INTRIGUE, ADVENTURE, AND DANGER

It all started smoothly enough. When I arrived, Smitheringale was just one day into his kayaking stage, and after the endless months of preparation, he was elated to finally be on the water. On Lake Nasser’s still surface, his Epic 18X Expedition—a highly efficient, race-inspired sea kayak that was manufactured in China and then shipped to Egypt—“cut through the water like the singing blade of a sharp knife.”

I followed this first leg of the Australian’s journey from the relative safety and comfort of a barge that the ever-fickle Egyptian government demanded tail Smitheringale as his official escort. According to the au- thorities, threats from crocodiles and bandits were too great to travel alone.

While accounts of Lake Nasser’s crocodile-infested waters proved greatly exaggerated—we saw just two small crocs all week—the danger of lawlessness was frightfully real.

Passing through some wild country on the Nile, traveling ahead of his escort, Smitheringale spotted “a crew of tough customers holding their AK-47s like cricket bats.” Waving hello,“I got a couple of ounces of lead in response,” he remembers. “Fearing the scene could go sour mighty quick, I made evasive maneuvers and put the kayak into cover.” Hoping his armed police escort would arrest the thugs, Smitheringale instead watched as his protectors fled downriver. Despite the government decree that he only kayak with his escort,“for more than half the trip, they never turned up or I succeeded in giving them the slip.”

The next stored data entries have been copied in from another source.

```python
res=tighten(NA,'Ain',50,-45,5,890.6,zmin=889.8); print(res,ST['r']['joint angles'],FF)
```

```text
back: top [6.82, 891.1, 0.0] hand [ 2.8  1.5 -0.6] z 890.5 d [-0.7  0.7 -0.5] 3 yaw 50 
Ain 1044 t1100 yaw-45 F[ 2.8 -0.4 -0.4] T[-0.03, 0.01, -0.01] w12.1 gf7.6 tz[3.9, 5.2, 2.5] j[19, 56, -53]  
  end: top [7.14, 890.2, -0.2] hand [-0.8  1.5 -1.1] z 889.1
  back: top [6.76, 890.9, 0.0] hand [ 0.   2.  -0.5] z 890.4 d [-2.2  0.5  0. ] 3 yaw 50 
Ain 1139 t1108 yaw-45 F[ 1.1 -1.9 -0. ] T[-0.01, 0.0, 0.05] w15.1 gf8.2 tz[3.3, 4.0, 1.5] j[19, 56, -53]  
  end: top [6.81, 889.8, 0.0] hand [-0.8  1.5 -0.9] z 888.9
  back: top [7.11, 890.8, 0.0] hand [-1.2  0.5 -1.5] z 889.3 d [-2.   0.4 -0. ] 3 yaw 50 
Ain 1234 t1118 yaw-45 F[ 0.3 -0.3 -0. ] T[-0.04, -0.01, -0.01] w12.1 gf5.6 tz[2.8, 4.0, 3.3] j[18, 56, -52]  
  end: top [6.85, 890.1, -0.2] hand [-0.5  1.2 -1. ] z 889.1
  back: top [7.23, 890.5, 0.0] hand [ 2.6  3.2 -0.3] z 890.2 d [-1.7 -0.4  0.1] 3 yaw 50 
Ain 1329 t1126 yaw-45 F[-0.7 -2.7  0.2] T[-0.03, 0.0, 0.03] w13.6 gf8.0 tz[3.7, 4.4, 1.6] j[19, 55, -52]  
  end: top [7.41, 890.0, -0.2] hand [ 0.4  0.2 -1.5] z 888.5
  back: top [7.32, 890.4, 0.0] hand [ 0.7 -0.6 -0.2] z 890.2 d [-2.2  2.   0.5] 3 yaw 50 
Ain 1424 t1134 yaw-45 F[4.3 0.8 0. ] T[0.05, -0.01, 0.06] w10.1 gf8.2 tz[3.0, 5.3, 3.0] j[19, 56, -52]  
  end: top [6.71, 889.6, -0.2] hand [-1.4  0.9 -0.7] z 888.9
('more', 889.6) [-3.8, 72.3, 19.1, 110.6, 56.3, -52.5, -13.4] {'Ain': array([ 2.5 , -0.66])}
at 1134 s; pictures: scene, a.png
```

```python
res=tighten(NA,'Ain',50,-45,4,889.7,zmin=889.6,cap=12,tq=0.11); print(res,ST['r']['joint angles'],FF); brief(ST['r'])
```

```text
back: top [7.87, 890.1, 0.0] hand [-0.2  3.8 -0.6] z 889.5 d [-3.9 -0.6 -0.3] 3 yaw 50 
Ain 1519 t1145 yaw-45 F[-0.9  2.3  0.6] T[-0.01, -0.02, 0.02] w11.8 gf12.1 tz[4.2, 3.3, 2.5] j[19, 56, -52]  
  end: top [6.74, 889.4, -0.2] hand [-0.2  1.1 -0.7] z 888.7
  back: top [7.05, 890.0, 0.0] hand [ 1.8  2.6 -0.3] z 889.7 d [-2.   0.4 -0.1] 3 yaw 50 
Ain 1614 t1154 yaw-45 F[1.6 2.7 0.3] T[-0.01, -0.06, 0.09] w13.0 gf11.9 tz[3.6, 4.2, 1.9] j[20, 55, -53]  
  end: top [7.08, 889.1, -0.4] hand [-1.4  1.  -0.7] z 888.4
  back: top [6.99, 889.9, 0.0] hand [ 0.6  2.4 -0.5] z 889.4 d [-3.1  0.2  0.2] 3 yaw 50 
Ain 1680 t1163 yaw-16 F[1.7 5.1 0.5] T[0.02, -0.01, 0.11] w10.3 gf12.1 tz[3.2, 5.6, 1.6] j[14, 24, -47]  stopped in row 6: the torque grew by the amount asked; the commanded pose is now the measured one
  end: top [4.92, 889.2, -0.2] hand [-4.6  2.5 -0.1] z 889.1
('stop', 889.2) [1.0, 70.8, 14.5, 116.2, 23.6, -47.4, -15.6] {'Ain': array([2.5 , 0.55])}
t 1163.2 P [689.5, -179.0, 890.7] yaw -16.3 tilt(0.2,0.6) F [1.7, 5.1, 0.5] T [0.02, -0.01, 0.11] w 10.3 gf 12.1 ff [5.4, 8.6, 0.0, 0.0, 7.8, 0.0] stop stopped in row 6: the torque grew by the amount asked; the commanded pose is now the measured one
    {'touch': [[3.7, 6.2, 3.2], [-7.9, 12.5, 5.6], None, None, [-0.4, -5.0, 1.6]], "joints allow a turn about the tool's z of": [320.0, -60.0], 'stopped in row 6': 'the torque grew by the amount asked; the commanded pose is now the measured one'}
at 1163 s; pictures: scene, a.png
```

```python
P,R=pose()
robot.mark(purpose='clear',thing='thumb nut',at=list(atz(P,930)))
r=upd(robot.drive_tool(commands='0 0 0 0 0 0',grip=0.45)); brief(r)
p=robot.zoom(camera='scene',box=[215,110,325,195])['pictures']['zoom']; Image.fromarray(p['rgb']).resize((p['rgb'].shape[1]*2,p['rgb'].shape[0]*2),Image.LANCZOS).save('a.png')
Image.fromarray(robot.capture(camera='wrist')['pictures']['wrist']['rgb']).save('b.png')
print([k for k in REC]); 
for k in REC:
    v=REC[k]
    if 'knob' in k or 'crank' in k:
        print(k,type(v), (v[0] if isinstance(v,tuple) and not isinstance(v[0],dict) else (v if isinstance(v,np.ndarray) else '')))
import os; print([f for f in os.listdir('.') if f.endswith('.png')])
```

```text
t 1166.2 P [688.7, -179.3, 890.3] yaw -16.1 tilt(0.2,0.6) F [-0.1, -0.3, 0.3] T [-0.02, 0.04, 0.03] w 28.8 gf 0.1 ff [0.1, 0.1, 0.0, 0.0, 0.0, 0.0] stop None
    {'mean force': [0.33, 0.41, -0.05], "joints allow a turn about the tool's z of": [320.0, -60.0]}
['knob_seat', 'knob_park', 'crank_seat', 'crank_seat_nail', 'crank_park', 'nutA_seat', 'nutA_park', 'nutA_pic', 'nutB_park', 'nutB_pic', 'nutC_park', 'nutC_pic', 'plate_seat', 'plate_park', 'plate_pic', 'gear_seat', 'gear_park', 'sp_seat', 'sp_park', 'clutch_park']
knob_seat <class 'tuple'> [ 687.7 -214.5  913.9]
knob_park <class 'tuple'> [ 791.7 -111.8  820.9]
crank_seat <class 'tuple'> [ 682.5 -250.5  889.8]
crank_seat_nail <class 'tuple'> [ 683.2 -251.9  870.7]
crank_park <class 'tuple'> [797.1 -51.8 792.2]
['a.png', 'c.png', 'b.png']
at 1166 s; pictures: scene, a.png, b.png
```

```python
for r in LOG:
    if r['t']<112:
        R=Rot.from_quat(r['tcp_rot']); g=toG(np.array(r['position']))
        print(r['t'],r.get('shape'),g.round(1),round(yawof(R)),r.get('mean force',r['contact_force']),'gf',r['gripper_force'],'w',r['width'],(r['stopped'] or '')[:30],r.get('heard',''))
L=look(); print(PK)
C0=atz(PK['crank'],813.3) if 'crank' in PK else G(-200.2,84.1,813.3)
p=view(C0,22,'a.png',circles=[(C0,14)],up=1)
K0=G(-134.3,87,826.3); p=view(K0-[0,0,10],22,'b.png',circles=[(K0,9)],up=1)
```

Undeterred, he carried onwards. The three-and-a-half weeks Smitheringale spent on the Nile had its challenges but the rewards were many, too. The famous river was an object of constantly shifting beauty and intrigue, with something different to observe around every bend. Adventure travel is almost unheard of in Egypt, and it drew the curiosity of many along the route. “Some ran away screaming, but most people I met were downright chatty, hospitable, gracious and tons of fun,” he says.

After 31 days in “murder hot” conditions, Smitheringale completed the 1,800 kilometers from Lake Nasser to Cairo. Another 75 days and he had finished the 1,300-kilometer crossing of the Egyptian Sahara—a brutal slog with unpredictable beasts in a landscape favoring migraines and mirages.

That should be the end of this story. But simply doing what he set out to do was not enough for Smitheringale; he made a decision that would take his trip into a world of intrigue, adventure and danger seemingly scripted for Hollywood. 

SOLITARY CONFINEMENT IN LIBYA

Man in historic building in EgyptBy the time Smitheringale finished his Egypt crossing, I had long since returned home. I followed his progress across the Sahara through Facebook, his blog and through emails with his support team. Tom had become a friend, and his story was enthralling.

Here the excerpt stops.